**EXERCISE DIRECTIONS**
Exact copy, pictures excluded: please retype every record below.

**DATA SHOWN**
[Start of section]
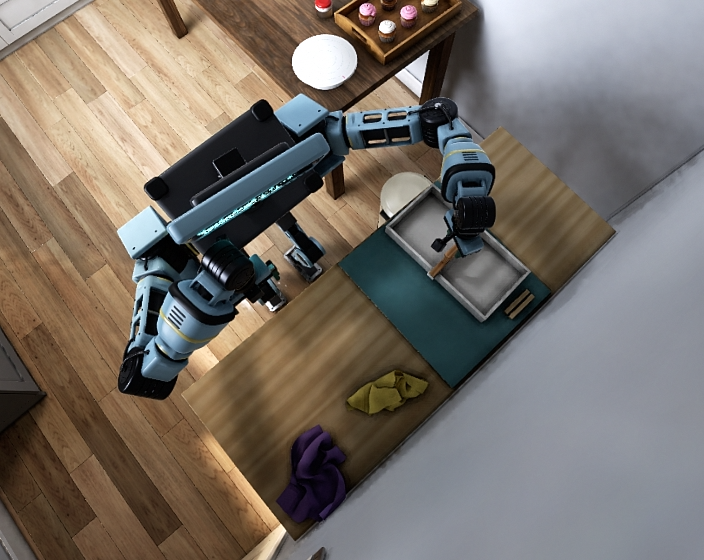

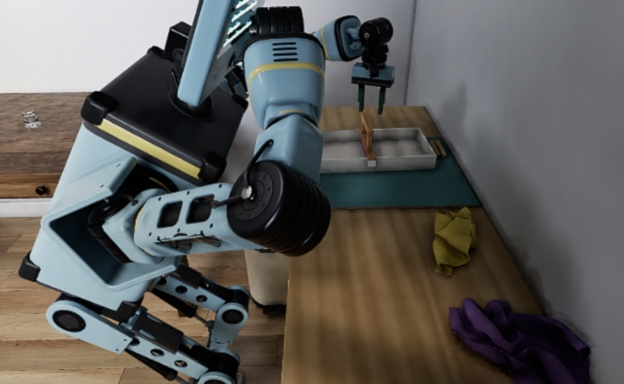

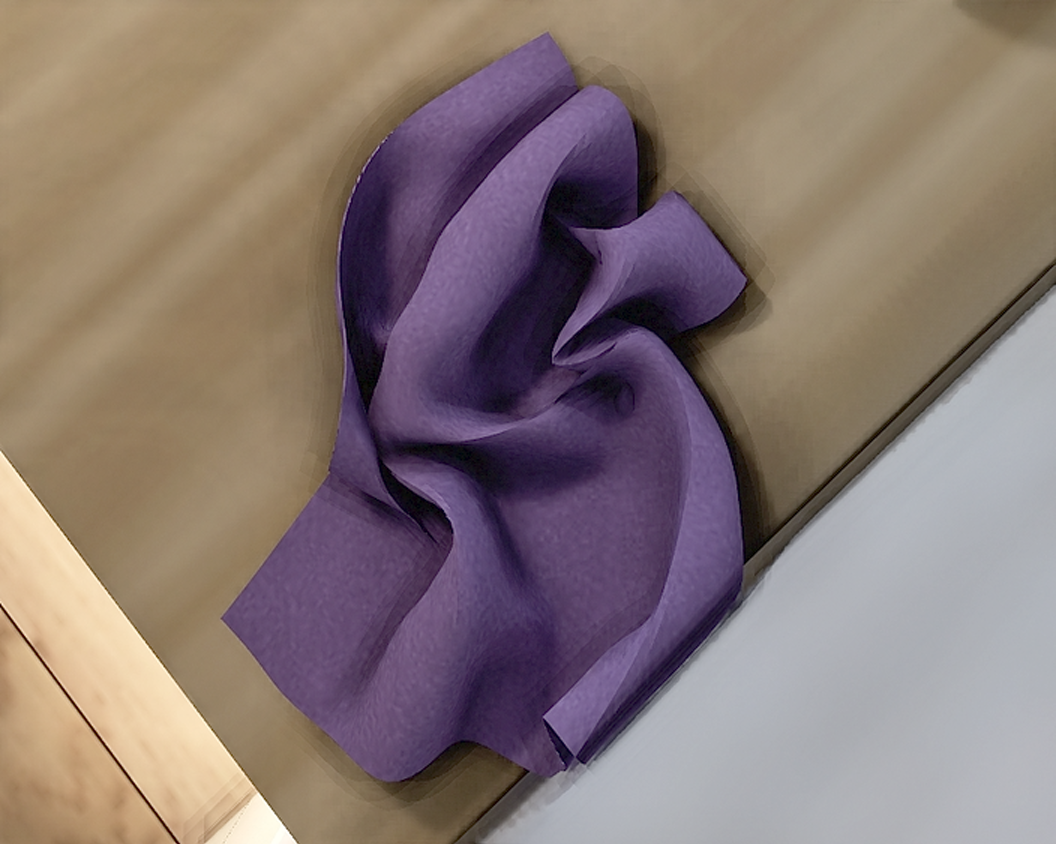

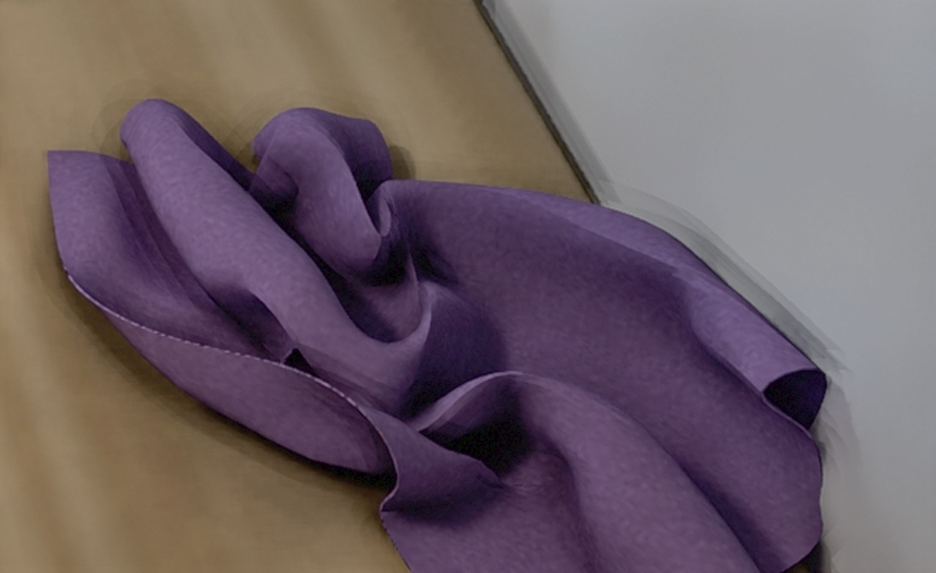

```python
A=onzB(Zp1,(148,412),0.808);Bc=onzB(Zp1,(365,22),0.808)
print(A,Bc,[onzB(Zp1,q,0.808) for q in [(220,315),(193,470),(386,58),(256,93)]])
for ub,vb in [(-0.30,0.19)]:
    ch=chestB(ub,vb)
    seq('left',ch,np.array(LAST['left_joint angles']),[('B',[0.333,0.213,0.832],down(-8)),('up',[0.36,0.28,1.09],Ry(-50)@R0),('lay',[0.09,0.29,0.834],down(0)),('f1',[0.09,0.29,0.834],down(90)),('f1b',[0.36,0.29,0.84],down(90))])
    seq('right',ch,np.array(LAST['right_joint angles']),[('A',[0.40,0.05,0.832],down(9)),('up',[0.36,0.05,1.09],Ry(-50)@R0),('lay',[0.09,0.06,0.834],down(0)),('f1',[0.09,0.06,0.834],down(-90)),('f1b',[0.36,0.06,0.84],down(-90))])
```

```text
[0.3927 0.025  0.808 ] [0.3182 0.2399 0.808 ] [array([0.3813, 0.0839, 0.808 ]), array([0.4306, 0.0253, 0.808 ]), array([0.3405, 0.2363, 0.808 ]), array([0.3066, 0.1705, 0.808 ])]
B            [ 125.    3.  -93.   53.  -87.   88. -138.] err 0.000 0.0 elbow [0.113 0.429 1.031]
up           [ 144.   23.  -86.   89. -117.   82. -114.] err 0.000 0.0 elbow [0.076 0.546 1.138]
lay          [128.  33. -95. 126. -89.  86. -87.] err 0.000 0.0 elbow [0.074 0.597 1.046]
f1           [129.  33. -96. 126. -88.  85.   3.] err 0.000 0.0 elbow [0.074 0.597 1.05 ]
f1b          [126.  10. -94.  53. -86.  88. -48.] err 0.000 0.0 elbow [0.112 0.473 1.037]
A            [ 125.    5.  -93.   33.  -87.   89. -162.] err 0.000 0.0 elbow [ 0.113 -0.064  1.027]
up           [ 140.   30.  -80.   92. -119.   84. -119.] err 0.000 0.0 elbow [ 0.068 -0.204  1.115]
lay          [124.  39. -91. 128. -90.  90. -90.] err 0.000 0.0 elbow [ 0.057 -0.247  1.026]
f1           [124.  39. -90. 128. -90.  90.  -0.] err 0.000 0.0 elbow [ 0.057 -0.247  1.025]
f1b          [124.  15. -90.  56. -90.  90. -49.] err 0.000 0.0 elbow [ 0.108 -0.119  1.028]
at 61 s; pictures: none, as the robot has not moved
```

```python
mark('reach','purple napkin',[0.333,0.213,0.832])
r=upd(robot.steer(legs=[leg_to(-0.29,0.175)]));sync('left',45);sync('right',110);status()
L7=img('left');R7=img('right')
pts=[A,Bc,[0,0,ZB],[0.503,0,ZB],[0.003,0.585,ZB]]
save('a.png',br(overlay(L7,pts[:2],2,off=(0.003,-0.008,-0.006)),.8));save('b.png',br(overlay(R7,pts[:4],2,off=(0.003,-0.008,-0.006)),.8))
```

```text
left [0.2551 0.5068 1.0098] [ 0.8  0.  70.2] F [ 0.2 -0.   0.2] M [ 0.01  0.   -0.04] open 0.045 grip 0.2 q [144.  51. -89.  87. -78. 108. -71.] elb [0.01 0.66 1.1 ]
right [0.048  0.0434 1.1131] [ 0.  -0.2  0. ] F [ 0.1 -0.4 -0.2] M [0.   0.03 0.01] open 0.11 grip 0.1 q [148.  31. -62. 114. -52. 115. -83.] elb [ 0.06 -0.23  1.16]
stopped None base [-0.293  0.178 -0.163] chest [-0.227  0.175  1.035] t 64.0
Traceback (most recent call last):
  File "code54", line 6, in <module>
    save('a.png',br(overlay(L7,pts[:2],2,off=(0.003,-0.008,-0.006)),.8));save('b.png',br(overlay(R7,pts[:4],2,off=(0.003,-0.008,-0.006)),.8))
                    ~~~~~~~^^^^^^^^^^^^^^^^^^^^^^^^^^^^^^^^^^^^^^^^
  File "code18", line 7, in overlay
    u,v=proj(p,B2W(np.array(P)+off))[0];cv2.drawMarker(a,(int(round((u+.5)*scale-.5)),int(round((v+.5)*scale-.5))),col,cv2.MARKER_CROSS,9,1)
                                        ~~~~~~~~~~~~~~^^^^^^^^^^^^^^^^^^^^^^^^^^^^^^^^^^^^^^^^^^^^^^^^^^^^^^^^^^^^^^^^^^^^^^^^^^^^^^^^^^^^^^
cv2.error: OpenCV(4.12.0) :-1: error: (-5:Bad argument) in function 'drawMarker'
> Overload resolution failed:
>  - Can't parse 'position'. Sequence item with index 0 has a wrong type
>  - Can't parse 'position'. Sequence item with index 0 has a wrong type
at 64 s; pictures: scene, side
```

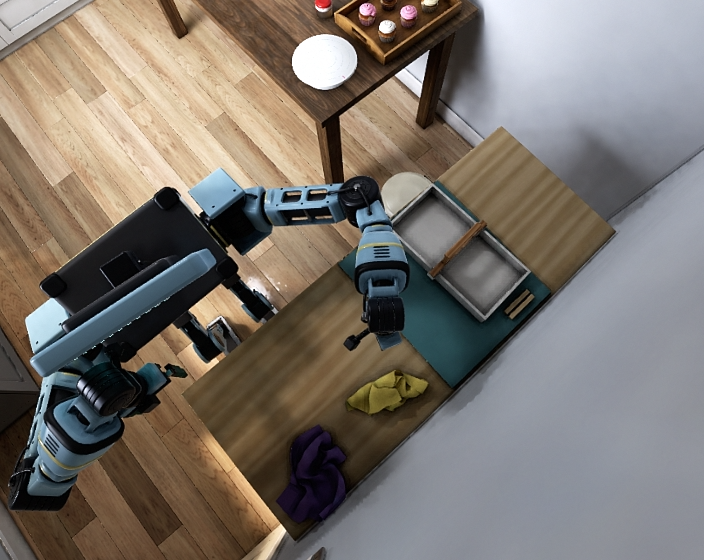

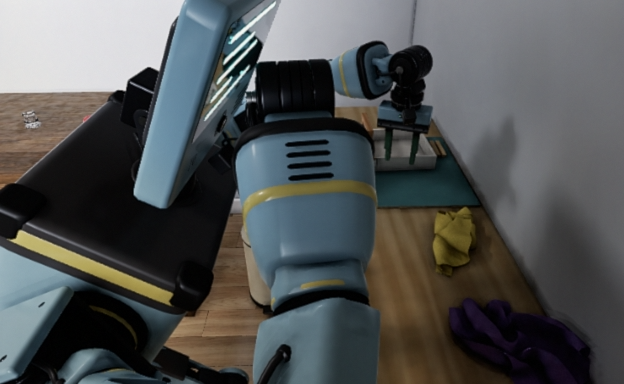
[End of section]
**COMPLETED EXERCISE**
```python
A=onzB(Zp1,(148,412),0.808);Bc=onzB(Zp1,(365,22),0.808)
print(A,Bc,[onzB(Zp1,q,0.808) for q in [(220,315),(193,470),(386,58),(256,93)]])
for ub,vb in [(-0.30,0.19)]:
    ch=chestB(ub,vb)
    seq('left',ch,np.array(LAST['left_joint angles']),[('B',[0.333,0.213,0.832],down(-8)),('up',[0.36,0.28,1.09],Ry(-50)@R0),('lay',[0.09,0.29,0.834],down(0)),('f1',[0.09,0.29,0.834],down(90)),('f1b',[0.36,0.29,0.84],down(90))])
    seq('right',ch,np.array(LAST['right_joint angles']),[('A',[0.40,0.05,0.832],down(9)),('up',[0.36,0.05,1.09],Ry(-50)@R0),('lay',[0.09,0.06,0.834],down(0)),('f1',[0.09,0.06,0.834],down(-90)),('f1b',[0.36,0.06,0.84],down(-90))])
```

```text
[0.3927 0.025  0.808 ] [0.3182 0.2399 0.808 ] [array([0.3813, 0.0839, 0.808 ]), array([0.4306, 0.0253, 0.808 ]), array([0.3405, 0.2363, 0.808 ]), array([0.3066, 0.1705, 0.808 ])]
B            [ 125.    3.  -93.   53.  -87.   88. -138.] err 0.000 0.0 elbow [0.113 0.429 1.031]
up           [ 144.   23.  -86.   89. -117.   82. -114.] err 0.000 0.0 elbow [0.076 0.546 1.138]
lay          [128.  33. -95. 126. -89.  86. -87.] err 0.000 0.0 elbow [0.074 0.597 1.046]
f1           [129.  33. -96. 126. -88.  85.   3.] err 0.000 0.0 elbow [0.074 0.597 1.05 ]
f1b          [126.  10. -94.  53. -86.  88. -48.] err 0.000 0.0 elbow [0.112 0.473 1.037]
A            [ 125.    5.  -93.   33.  -87.   89. -162.] err 0.000 0.0 elbow [ 0.113 -0.064  1.027]
up           [ 140.   30.  -80.   92. -119.   84. -119.] err 0.000 0.0 elbow [ 0.068 -0.204  1.115]
lay          [124.  39. -91. 128. -90.  90. -90.] err 0.000 0.0 elbow [ 0.057 -0.247  1.026]
f1           [124.  39. -90. 128. -90.  90.  -0.] err 0.000 0.0 elbow [ 0.057 -0.247  1.025]
f1b          [124.  15. -90.  56. -90.  90. -49.] err 0.000 0.0 elbow [ 0.108 -0.119  1.028]
at 61 s; pictures: none, as the robot has not moved
```

```python
mark('reach','purple napkin',[0.333,0.213,0.832])
r=upd(robot.steer(legs=[leg_to(-0.29,0.175)]));sync('left',45);sync('right',110);status()
L7=img('left');R7=img('right')
pts=[A,Bc,[0,0,ZB],[0.503,0,ZB],[0.003,0.585,ZB]]
save('a.png',br(overlay(L7,pts[:2],2,off=(0.003,-0.008,-0.006)),.8));save('b.png',br(overlay(R7,pts[:4],2,off=(0.003,-0.008,-0.006)),.8))
```

```text
left [0.2551 0.5068 1.0098] [ 0.8  0.  70.2] F [ 0.2 -0.   0.2] M [ 0.01  0.   -0.04] open 0.045 grip 0.2 q [144.  51. -89.  87. -78. 108. -71.] elb [0.01 0.66 1.1 ]
right [0.048  0.0434 1.1131] [ 0.  -0.2  0. ] F [ 0.1 -0.4 -0.2] M [0.   0.03 0.01] open 0.11 grip 0.1 q [148.  31. -62. 114. -52. 115. -83.] elb [ 0.06 -0.23  1.16]
stopped None base [-0.293  0.178 -0.163] chest [-0.227  0.175  1.035] t 64.0
Traceback (most recent call last):
  File "code54", line 6, in <module>
    save('a.png',br(overlay(L7,pts[:2],2,off=(0.003,-0.008,-0.006)),.8));save('b.png',br(overlay(R7,pts[:4],2,off=(0.003,-0.008,-0.006)),.8))
                    ~~~~~~~^^^^^^^^^^^^^^^^^^^^^^^^^^^^^^^^^^^^^^^^
  File "code18", line 7, in overlay
    u,v=proj(p,B2W(np.array(P)+off))[0];cv2.drawMarker(a,(int(round((u+.5)*scale-.5)),int(round((v+.5)*scale-.5))),col,cv2.MARKER_CROSS,9,1)
                                        ~~~~~~~~~~~~~~^^^^^^^^^^^^^^^^^^^^^^^^^^^^^^^^^^^^^^^^^^^^^^^^^^^^^^^^^^^^^^^^^^^^^^^^^^^^^^^^^^^^^^
cv2.error: OpenCV(4.12.0) :-1: error: (-5:Bad argument) in function 'drawMarker'
> Overload resolution failed:
>  - Can't parse 'position'. Sequence item with index 0 has a wrong type
>  - Can't parse 'position'. Sequence item with index 0 has a wrong type
at 64 s; pictures: scene, side
```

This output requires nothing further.